Having disposed of his shameless mother, Edward found ample employment in restoring rule and order to his kingdom. As in all times when lawless power prevails at court, robbers, murderers, and criminals had increased to an enormous extent; public justice was grossly perverted, and abuses and wrongs everywhere abounded. He issued writs to the judges, commanding them to administer justice firmly, promptly, and without fear or favour, paying no regard whatever to any injunctions from the ministers of the Crown or any other power. He sought out and severely punished the abuses in the administration of the State, and exacted from the peers a solemn pledge that they should break off all connection with malefactors—a circumstance which gives us a curious insight into the times, the great barons keeping the robbers and outlaws in pay against each other, and even against the king. This done, Edward turned his attention to what appeared the grand hereditary object of the English crown of that day, the subjugation of Scotland.

The great Robert Bruce, as we have seen, had left his son David, a mere boy, on the throne. He could not but be anxious for the stability of his position with such a powerful kingdom and martial young king in his immediate neighbourhood, and with the long-pursued claims and attempts of England on Scotland. Bruce had, indeed, taken a strong precaution against the invasion of his son's peace by marrying him to the sister of Edward of England. But the temptation of ambition in princes has almost always proved far stronger than the ties of blood, and so it proved in Edward's case. We might have expected that he would maintain rather than attempt to destroy the happiness and fair establishment of his sister on the throne of Scotland. But the spirit of military domination was as powerful in Edward as in his grandfather. He could not forget that Scotland had nearly been secured by England, and that the English had lost prestige at Bannockburn. He burned, therefore, to restore the reputation of the English arms, and complete the design of uniting the whole of the island of Great Britain into one kingdom—the life-long aim and dying command of Edward I.

When princes are desirous of pleas of aggression it is never difficult to find them, and in this case they were abundant and plausible. In the treaty of peace and alliance concluded between Bruce and Edward at Northampton, when Joan was affianced to the heir of Scotland, just before Bruce's death, it was stipulated that both the Scottish families who had lost their estates in Scotland by taking part with the English in the late wars, and the English nobles who had claims on estates there by marriage or heirship, should all be restored to them. The Scottish estates were restored; but Bruce, perceiving that those of the English were much more valuable than the others, had been unwilling to allow so many dangerous subjects of the English king to establish themselves in the heart of his realm, where they might become formidable enemies. He had therefore put off their urgent demands of fulfilment of this stipulation, on the plea that it required time and caution to dispossess the potent Scottish barons now holding them.
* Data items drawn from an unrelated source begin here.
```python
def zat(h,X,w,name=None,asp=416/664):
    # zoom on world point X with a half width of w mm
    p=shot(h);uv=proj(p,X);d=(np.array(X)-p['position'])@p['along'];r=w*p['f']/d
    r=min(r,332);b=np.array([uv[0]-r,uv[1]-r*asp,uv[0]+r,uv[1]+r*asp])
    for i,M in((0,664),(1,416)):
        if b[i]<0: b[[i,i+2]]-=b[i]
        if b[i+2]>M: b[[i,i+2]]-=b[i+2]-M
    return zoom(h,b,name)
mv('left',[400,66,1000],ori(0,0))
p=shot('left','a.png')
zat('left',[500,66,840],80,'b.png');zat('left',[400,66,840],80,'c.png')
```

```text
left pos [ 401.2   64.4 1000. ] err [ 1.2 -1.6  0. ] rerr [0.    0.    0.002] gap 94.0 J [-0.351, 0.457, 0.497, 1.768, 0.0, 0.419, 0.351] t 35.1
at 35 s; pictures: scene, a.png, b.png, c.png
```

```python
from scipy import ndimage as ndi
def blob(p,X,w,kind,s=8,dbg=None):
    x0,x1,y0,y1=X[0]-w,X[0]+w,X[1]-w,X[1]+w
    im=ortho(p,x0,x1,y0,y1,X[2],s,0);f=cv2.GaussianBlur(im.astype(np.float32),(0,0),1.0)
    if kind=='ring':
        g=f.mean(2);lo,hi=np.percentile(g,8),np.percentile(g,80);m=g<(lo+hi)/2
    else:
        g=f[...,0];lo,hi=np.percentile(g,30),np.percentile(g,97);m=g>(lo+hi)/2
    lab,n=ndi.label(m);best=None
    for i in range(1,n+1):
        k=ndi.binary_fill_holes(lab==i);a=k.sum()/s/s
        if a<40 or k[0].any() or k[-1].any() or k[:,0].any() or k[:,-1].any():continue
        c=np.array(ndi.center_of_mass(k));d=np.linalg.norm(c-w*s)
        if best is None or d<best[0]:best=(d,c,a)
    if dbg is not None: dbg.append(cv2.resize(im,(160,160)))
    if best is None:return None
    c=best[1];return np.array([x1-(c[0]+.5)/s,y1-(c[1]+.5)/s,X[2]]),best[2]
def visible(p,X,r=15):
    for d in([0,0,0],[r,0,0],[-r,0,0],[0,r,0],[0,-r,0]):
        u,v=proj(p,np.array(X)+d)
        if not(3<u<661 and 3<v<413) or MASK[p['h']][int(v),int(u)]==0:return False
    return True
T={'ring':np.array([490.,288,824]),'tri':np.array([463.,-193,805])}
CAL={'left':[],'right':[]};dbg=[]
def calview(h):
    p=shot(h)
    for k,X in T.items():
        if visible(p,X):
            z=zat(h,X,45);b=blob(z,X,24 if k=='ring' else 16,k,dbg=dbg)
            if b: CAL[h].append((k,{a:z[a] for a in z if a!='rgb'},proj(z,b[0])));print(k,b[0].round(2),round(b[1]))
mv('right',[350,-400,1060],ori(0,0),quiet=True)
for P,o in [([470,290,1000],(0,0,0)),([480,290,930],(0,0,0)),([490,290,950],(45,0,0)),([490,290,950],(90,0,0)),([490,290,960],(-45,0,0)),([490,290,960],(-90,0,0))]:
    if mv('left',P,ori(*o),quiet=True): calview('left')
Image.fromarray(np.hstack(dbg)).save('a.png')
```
The claim of Lord Henry Percy was conceded; those of the Lords Wake and Beaumont, the latter of whom claimed the earldom of Buchan in right of his wife, were disregarded. Beaumont, a man of great power, and of a determined character, resolved by some means to conquer his right. He urged it upon Edward to redress the wrongs of his subjects; but Edward, now freed from the ascendency of Mortimer, though nothing loath, pleaded the impossibility of his armed interference in the face of the late solemn treaty and alliance, and he had used persuasions in vain. Probably, however, he gave the malcontents to understand that he would not prevent them from trying to help themselves. Not only was Bruce dead, but his two great warriors and statesmen, Moray and Douglas, were dead also. Moray had been left regent and guardian of the young King David, still only about nine years of age; but to his vigorous administration had succeeded that of the Earl of Mar, another nephew of Robert Bruce, and a much inferior man.